In his 27-minute-long statement, including time for interpretation, he also emphasized that he turned the automaker into one of the most revered companies in Japan.

Ghosn, 64, is accused of under-reporting his annual remuneration over several years in Nissan’s securities reports and shifting his personal investment losses to the automaker.

The court hearing, which started at 10:30 a.m., was held after Ghosn’s lawyer submitted a request for disclosure of the reasons for his detention, based on the Constitution and the Criminal Procedure Law.

After reading out a statement on the allegations, Presiding Judge Yuichi Tada said, “It was acknowledged that there are reasonable grounds to believe the allegations, given the evidence presented to the court.”

But when Ghosn’s lawyer asked the judge to specify the reasons for believing the allegations, Tada declined to answer, citing the ongoing investigation.

As for the reason for Ghosn’s detention, Tada cited the possibility that the suspect could contact related people to destroy evidence or could flee Japan, given his residences overseas.

Ghosn had a solemn look when he listened to the judge.

The suspect, wearing a navy blue suit and white shirt, entered the court in handcuffs and a rope tied around his waist.

He was forbidden from wearing a tie to prevent a possible suicide attempt. He also wore sandals instead of shoes, a rule intended to thwart escape attempts.

Although he had more gray hair and sunken cheeks compared with his appearance before his arrest, Ghosn looked poised.

He glanced around the gallery before he was seated on the row just before his lawyers.

According to a relative, Ghosn has lost about 10 kilograms while being detained at the Tokyo Detention House since his first arrest on Nov. 19.

In December, he was indicted on charges of under-reporting his annual pay between fiscal 2010 and 2014.

“I never received any compensation from Nissan that was not disclosed, nor did I ever enter into any binding contract with Nissan to be paid a fixed amount that was not disclosed,” he said.

On Dec. 21, when it appeared that Ghosn would be released from detention, prosecutors re-arrested him on suspicion of aggravated breach of trust in violation of the Companies Law. He is accused of transferring to Nissan in October 2008 unrealized losses of 1.85 billion yen ($17.03 million) incurred through a contract of his personal investment.

He also had a Nissan Dubai subsidiary provide $14.7 million (about 1.6 billion yen) to Khaled Juffali, a long-time acquaintance and wealthy businessman in Saudi Arabia, for his help in securing a bank credit guarantee when Ghosn transferred the rights to the contract back to him in February 2009, prosecutors said.

At the court hearing on Jan. 8, Ghosn expressed his gratitude to Nissan at the start of his prepared statement.

“I have a genuine love and appreciation for Nissan,” he said. “I have acted honorably, legally and with the knowledge and approval of the appropriate executives inside the company.”

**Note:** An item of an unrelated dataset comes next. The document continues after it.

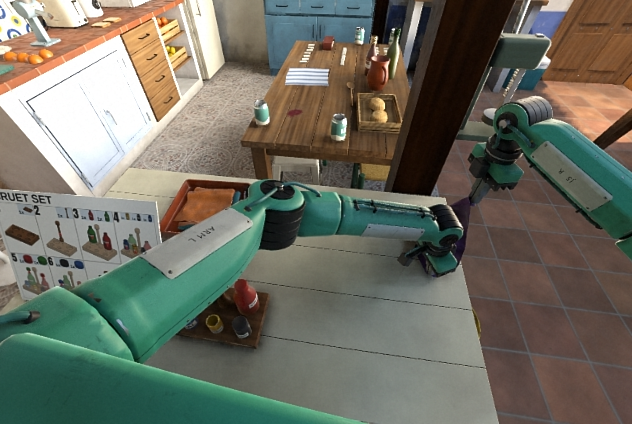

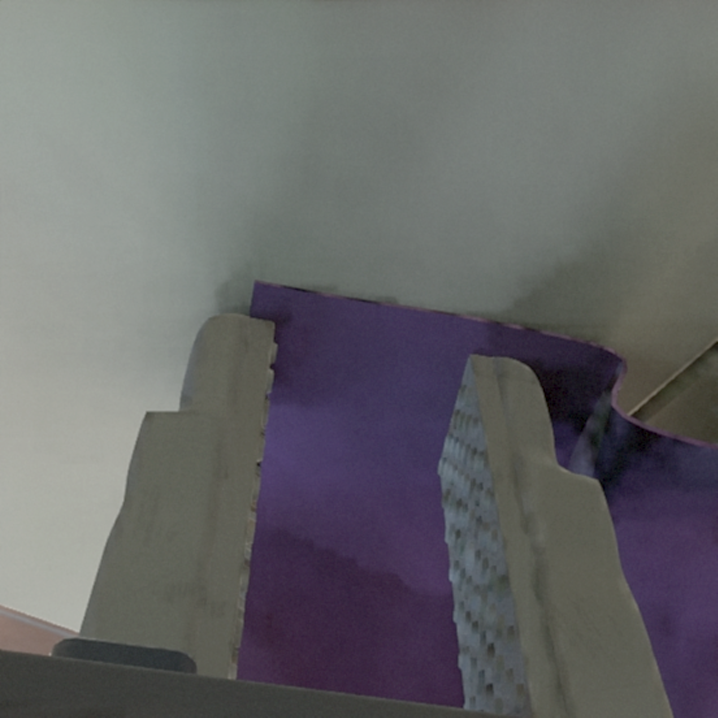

He concluded the statement by emphasizing his accomplishments over the past 20 years in reviving Nissan and forming an automaking alliance that became the world’s largest in 2017.

Ghosn said he had no intention to cause losses to the company, and he insisted that no damage was actually done concerning the transfer of his contract to Nissan.

His lawyer said the transfer of the contract does not constitute aggravated breach of trust because it was shifted to Nissan only as a matter of form, and that an agreement was in place that the transfer would not hurt the carmaker.

As for the $14.7 million payment to Juffali, Ghosn said it was an appropriate price to pay for his extremely important duties for Nissan. Ghosn also said the payment was based on invoices and received approval from individuals concerned.

Ghosn’s lawyer, referring to an earlier interview with the Saudi businessman, quoted Juffali as saying that the prosecutors’ argument has defamed him and his company.

A total of 1,122 people lined up early in the morning to seek 14 available seats in the public gallery in the court.